Il principio dell’irretroattività della legge penale sancisce che nessuno può essere punito per un fatto che al momento in cui è stato commesso non era previsto come reato. Specularmente, nessuno può essere punito in forza di una norma incriminatrice entrata in vigore dopo la commissione del fatto.

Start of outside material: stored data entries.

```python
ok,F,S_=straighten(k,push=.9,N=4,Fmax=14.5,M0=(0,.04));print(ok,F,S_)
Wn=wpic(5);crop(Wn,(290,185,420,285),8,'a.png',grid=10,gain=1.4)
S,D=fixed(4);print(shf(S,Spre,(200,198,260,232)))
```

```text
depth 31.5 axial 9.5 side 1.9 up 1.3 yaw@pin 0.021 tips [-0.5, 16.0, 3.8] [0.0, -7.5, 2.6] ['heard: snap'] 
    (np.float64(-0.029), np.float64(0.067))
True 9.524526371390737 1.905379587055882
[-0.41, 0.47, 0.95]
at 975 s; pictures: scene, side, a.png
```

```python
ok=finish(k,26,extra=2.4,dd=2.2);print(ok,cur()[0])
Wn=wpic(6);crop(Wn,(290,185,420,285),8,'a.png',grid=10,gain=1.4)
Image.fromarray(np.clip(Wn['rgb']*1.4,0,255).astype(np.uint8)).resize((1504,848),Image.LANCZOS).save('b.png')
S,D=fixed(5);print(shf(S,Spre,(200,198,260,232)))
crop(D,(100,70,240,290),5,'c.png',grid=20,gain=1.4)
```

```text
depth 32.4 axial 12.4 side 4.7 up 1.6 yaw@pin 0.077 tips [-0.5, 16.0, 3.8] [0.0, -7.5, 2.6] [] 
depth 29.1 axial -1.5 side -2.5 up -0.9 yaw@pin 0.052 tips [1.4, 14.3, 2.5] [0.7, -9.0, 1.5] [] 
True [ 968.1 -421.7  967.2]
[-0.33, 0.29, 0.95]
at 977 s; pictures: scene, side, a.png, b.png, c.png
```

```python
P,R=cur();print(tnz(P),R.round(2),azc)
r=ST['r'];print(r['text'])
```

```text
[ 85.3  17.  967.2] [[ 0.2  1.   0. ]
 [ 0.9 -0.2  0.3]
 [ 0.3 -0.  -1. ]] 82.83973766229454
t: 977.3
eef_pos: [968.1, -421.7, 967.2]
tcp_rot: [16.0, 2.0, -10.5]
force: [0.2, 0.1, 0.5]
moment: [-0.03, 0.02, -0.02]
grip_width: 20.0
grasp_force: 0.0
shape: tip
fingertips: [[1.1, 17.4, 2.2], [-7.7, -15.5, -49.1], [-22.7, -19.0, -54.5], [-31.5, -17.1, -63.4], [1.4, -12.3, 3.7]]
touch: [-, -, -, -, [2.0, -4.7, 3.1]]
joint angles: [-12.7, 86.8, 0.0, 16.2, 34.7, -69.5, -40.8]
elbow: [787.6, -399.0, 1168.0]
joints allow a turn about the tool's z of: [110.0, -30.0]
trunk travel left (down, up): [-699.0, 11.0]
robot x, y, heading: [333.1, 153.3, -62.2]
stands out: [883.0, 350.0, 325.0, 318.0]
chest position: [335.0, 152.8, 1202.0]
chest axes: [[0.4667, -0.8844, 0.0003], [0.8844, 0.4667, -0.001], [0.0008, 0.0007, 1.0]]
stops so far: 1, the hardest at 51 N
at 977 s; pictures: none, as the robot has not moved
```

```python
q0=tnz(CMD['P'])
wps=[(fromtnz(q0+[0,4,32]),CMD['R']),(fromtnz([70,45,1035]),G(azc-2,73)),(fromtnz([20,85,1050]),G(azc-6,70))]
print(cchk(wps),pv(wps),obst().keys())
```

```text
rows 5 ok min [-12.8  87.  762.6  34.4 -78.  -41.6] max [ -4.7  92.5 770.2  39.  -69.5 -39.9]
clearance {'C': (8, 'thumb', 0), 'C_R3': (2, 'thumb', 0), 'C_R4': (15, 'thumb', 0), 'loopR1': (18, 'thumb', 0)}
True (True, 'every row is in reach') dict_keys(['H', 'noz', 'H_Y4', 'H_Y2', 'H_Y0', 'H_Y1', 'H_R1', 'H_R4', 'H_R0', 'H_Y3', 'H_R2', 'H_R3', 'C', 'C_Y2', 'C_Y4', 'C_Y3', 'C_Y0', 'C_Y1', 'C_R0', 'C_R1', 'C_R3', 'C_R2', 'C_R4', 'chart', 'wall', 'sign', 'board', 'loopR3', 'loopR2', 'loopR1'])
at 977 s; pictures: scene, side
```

Secondo la Corte d’appello di Milano, invece, questo principio non si applica; la sentenza n. 68/2012, in relazione al riconoscimento del fatto di lieve entità in relazione al reato di sequestro di persona a scopo di estorsione, sancisce che «l’accoglimento della domanda avrebbe comportato una non consentita nuova valutazione nel merito circa la configurabilità della circostanza attenuante, non prevista all’epoca del giudizio di cognizione».
Dolo o colpa?
Non è chiaro cosa abbia spinto la Corte a esprimersi in modo così distante dal dettato legislativo.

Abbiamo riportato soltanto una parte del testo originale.